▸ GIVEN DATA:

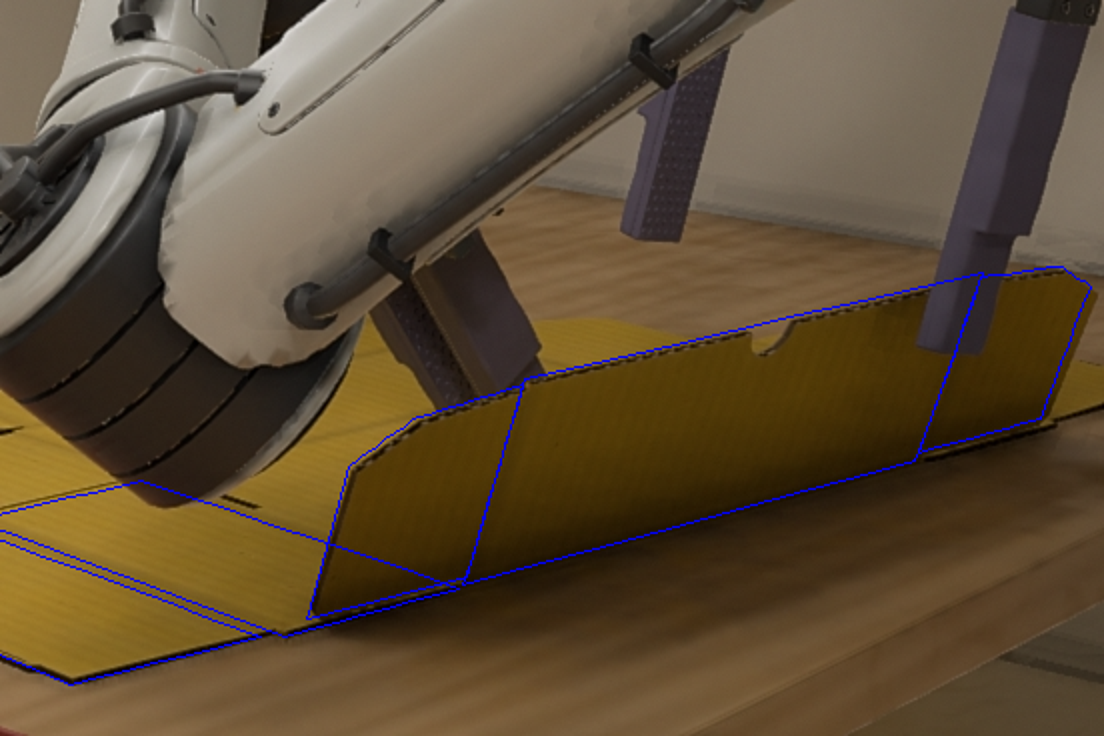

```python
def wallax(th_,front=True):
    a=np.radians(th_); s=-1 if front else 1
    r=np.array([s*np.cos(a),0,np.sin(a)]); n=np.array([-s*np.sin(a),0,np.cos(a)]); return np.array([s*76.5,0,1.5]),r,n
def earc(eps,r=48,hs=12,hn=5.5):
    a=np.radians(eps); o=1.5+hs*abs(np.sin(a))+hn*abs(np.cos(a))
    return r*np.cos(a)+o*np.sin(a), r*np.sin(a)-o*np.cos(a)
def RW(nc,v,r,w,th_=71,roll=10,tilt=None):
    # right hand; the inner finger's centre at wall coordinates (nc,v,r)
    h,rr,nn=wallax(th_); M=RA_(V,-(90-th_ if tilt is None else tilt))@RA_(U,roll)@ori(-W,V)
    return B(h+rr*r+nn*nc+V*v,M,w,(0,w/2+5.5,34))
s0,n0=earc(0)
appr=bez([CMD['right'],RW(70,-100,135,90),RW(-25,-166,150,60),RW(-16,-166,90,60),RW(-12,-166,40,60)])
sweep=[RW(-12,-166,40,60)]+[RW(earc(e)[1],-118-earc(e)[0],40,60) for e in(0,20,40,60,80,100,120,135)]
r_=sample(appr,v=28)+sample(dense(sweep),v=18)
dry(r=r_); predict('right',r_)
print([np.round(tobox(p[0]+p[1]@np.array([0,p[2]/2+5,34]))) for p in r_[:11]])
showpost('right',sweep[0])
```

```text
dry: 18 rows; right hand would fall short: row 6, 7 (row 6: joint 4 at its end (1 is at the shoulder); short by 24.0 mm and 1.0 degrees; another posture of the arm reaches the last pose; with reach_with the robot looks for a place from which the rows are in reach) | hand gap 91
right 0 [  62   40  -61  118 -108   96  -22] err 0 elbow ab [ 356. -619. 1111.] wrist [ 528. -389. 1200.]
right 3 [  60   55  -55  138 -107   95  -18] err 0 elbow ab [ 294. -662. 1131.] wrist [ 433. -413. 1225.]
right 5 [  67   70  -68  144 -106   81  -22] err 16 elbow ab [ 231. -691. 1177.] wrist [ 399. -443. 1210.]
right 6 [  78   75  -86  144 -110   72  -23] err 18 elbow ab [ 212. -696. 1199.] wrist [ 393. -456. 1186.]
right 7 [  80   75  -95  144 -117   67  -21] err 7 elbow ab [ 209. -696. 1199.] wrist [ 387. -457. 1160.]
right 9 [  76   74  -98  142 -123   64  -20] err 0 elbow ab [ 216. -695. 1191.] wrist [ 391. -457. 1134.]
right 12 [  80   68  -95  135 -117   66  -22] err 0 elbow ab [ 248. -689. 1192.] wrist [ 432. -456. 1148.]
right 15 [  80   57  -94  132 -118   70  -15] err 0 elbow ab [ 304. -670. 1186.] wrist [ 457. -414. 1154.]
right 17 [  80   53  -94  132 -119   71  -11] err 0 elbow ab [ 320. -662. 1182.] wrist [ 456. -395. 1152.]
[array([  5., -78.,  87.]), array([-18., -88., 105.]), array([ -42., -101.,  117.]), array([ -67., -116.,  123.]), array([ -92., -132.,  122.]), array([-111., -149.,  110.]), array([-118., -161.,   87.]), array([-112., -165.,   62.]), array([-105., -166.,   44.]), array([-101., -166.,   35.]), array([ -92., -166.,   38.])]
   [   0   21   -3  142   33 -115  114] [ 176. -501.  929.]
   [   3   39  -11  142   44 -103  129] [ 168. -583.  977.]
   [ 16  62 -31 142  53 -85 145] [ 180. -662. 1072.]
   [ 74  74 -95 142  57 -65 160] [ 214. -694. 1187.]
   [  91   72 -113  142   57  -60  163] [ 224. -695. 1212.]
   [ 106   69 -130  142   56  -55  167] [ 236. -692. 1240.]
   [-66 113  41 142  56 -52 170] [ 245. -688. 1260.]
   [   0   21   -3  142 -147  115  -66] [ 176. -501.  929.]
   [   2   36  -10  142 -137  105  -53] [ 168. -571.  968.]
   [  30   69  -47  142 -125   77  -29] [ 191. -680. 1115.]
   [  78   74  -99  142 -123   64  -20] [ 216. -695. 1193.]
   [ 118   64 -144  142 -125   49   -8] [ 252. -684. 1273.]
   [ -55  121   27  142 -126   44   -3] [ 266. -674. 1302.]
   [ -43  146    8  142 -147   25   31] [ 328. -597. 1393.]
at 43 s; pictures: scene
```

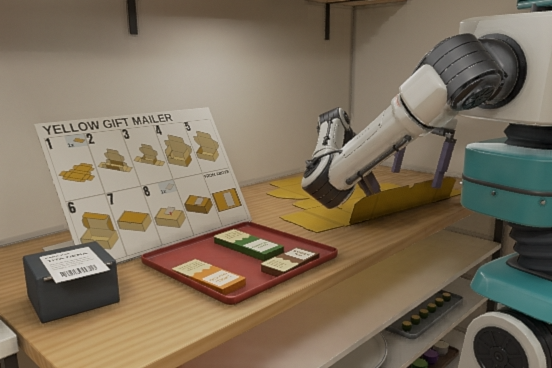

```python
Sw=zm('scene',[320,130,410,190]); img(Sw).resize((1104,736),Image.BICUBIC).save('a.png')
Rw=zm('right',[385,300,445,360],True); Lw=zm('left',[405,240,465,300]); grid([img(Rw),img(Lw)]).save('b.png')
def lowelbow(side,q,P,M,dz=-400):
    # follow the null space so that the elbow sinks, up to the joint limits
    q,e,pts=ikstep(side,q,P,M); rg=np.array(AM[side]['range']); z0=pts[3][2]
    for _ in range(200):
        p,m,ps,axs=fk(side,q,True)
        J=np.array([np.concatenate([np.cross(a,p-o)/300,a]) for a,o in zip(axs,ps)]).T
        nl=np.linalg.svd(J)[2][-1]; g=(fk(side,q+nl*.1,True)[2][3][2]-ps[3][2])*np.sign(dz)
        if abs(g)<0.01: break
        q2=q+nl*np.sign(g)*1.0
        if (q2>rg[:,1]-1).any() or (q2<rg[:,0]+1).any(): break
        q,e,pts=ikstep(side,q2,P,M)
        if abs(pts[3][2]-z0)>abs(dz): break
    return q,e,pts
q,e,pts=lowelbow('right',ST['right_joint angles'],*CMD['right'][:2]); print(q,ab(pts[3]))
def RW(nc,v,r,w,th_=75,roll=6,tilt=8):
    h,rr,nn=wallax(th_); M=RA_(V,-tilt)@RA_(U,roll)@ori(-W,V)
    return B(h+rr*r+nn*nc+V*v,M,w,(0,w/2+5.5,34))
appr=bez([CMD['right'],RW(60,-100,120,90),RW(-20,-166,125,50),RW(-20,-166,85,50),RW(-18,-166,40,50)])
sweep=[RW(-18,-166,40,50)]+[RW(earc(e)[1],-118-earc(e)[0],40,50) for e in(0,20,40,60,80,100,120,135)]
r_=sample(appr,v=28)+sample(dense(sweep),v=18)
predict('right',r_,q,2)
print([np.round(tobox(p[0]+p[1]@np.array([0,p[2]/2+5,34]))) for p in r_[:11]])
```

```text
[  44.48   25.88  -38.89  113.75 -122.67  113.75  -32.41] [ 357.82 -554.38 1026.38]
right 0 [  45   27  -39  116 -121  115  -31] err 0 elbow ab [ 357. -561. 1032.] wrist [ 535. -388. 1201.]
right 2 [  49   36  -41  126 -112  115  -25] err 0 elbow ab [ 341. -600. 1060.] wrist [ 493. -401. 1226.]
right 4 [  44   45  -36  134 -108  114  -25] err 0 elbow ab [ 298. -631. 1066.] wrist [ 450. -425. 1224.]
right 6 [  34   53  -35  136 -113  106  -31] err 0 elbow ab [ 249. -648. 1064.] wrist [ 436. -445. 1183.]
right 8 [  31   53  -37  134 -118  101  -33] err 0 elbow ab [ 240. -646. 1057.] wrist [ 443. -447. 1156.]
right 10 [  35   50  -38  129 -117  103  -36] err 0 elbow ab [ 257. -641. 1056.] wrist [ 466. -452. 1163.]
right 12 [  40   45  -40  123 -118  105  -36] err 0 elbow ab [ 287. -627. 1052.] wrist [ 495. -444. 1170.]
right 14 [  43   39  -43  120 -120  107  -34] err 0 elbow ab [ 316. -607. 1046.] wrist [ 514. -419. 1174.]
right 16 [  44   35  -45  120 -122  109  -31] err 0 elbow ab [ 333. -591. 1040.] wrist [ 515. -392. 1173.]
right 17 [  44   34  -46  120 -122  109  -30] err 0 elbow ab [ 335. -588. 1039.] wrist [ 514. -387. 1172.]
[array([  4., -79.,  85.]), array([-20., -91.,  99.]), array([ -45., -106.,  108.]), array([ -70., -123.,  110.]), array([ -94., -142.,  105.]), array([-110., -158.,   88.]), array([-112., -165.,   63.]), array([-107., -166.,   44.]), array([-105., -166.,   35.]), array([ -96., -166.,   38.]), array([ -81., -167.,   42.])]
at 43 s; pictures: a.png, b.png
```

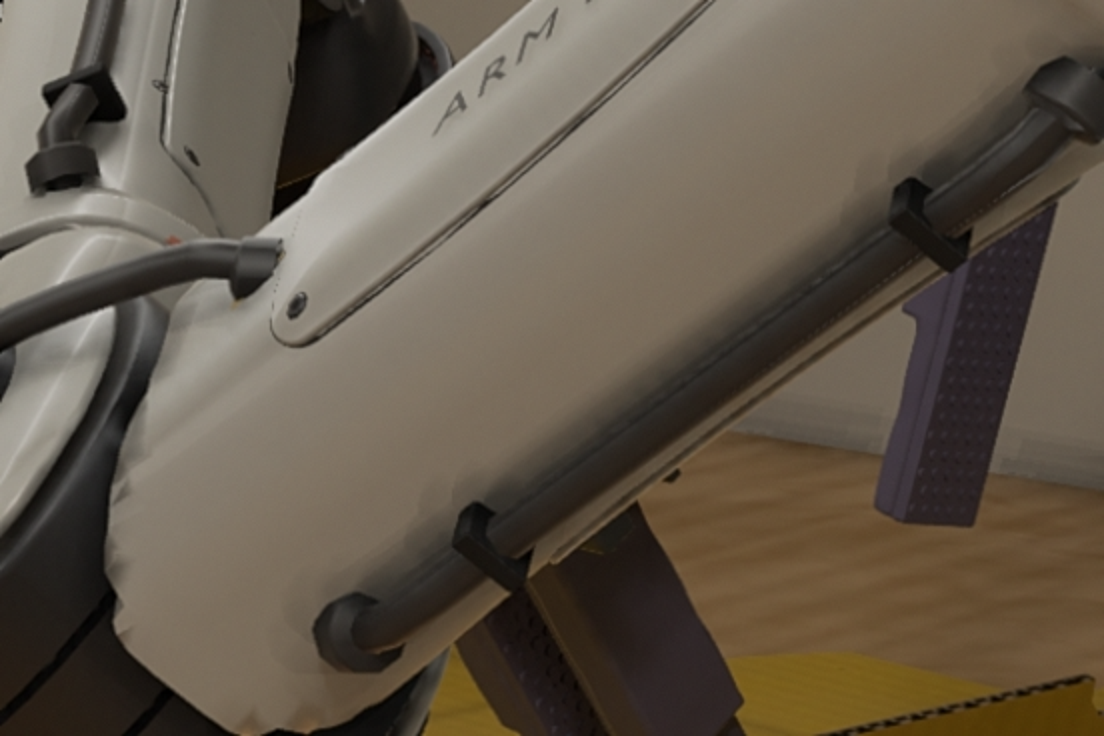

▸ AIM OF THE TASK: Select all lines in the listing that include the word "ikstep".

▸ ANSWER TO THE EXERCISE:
    q,e,pts=ikstep(side,q,P,M); rg=np.array(AM[side]['range']); z0=pts[3][2]
        q,e,pts=ikstep(side,q2,P,M)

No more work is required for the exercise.